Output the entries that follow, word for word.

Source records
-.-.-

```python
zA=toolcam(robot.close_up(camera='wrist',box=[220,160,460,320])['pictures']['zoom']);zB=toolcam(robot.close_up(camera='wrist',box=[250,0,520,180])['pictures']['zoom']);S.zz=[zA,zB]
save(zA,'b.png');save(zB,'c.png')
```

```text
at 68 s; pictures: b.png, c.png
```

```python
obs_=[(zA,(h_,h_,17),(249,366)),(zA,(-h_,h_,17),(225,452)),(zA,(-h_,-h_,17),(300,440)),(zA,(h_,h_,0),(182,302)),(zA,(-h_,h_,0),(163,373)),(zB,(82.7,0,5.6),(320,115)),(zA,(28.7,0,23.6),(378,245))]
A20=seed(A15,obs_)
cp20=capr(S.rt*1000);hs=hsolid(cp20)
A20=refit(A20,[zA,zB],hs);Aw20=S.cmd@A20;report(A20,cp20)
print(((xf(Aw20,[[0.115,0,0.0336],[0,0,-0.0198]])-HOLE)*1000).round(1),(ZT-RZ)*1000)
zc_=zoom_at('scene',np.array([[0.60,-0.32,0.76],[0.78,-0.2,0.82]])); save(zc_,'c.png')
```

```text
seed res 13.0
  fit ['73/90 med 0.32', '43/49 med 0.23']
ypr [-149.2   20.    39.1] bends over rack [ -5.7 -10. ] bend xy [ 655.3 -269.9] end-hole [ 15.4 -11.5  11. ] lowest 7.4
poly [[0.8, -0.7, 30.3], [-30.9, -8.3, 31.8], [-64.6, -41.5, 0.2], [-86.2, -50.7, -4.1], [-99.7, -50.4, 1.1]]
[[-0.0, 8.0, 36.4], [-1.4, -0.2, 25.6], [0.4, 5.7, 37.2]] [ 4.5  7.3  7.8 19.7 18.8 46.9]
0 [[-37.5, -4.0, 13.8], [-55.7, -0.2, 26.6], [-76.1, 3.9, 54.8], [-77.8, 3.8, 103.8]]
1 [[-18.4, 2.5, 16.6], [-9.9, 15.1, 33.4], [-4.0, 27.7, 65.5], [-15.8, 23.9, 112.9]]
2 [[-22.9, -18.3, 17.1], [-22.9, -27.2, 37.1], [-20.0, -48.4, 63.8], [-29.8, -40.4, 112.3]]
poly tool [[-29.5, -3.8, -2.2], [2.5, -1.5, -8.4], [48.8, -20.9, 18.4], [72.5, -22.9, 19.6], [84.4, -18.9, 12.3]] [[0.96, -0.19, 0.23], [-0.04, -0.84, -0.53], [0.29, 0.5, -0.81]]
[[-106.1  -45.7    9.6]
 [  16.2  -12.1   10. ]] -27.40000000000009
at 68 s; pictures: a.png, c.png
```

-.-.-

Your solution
```python
zA=toolcam(robot.close_up(camera='wrist',box=[220,160,460,320])['pictures']['zoom']);zB=toolcam(robot.close_up(camera='wrist',box=[250,0,520,180])['pictures']['zoom']);S.zz=[zA,zB]
save(zA,'b.png');save(zB,'c.png')
```

```text
at 68 s; pictures: b.png, c.png
```

```python
obs_=[(zA,(h_,h_,17),(249,366)),(zA,(-h_,h_,17),(225,452)),(zA,(-h_,-h_,17),(300,440)),(zA,(h_,h_,0),(182,302)),(zA,(-h_,h_,0),(163,373)),(zB,(82.7,0,5.6),(320,115)),(zA,(28.7,0,23.6),(378,245))]
A20=seed(A15,obs_)
cp20=capr(S.rt*1000);hs=hsolid(cp20)
A20=refit(A20,[zA,zB],hs);Aw20=S.cmd@A20;report(A20,cp20)
print(((xf(Aw20,[[0.115,0,0.0336],[0,0,-0.0198]])-HOLE)*1000).round(1),(ZT-RZ)*1000)
zc_=zoom_at('scene',np.array([[0.60,-0.32,0.76],[0.78,-0.2,0.82]])); save(zc_,'c.png')
```

```text
seed res 13.0
  fit ['73/90 med 0.32', '43/49 med 0.23']
ypr [-149.2   20.    39.1] bends over rack [ -5.7 -10. ] bend xy [ 655.3 -269.9] end-hole [ 15.4 -11.5  11. ] lowest 7.4
poly [[0.8, -0.7, 30.3], [-30.9, -8.3, 31.8], [-64.6, -41.5, 0.2], [-86.2, -50.7, -4.1], [-99.7, -50.4, 1.1]]
[[-0.0, 8.0, 36.4], [-1.4, -0.2, 25.6], [0.4, 5.7, 37.2]] [ 4.5  7.3  7.8 19.7 18.8 46.9]
0 [[-37.5, -4.0, 13.8], [-55.7, -0.2, 26.6], [-76.1, 3.9, 54.8], [-77.8, 3.8, 103.8]]
1 [[-18.4, 2.5, 16.6], [-9.9, 15.1, 33.4], [-4.0, 27.7, 65.5], [-15.8, 23.9, 112.9]]
2 [[-22.9, -18.3, 17.1], [-22.9, -27.2, 37.1], [-20.0, -48.4, 63.8], [-29.8, -40.4, 112.3]]
poly tool [[-29.5, -3.8, -2.2], [2.5, -1.5, -8.4], [48.8, -20.9, 18.4], [72.5, -22.9, 19.6], [84.4, -18.9, 12.3]] [[0.96, -0.19, 0.23], [-0.04, -0.84, -0.53], [0.29, 0.5, -0.81]]
[[-106.1  -45.7    9.6]
 [  16.2  -12.1   10. ]] -27.40000000000009
at 68 s; pictures: a.png, c.png
```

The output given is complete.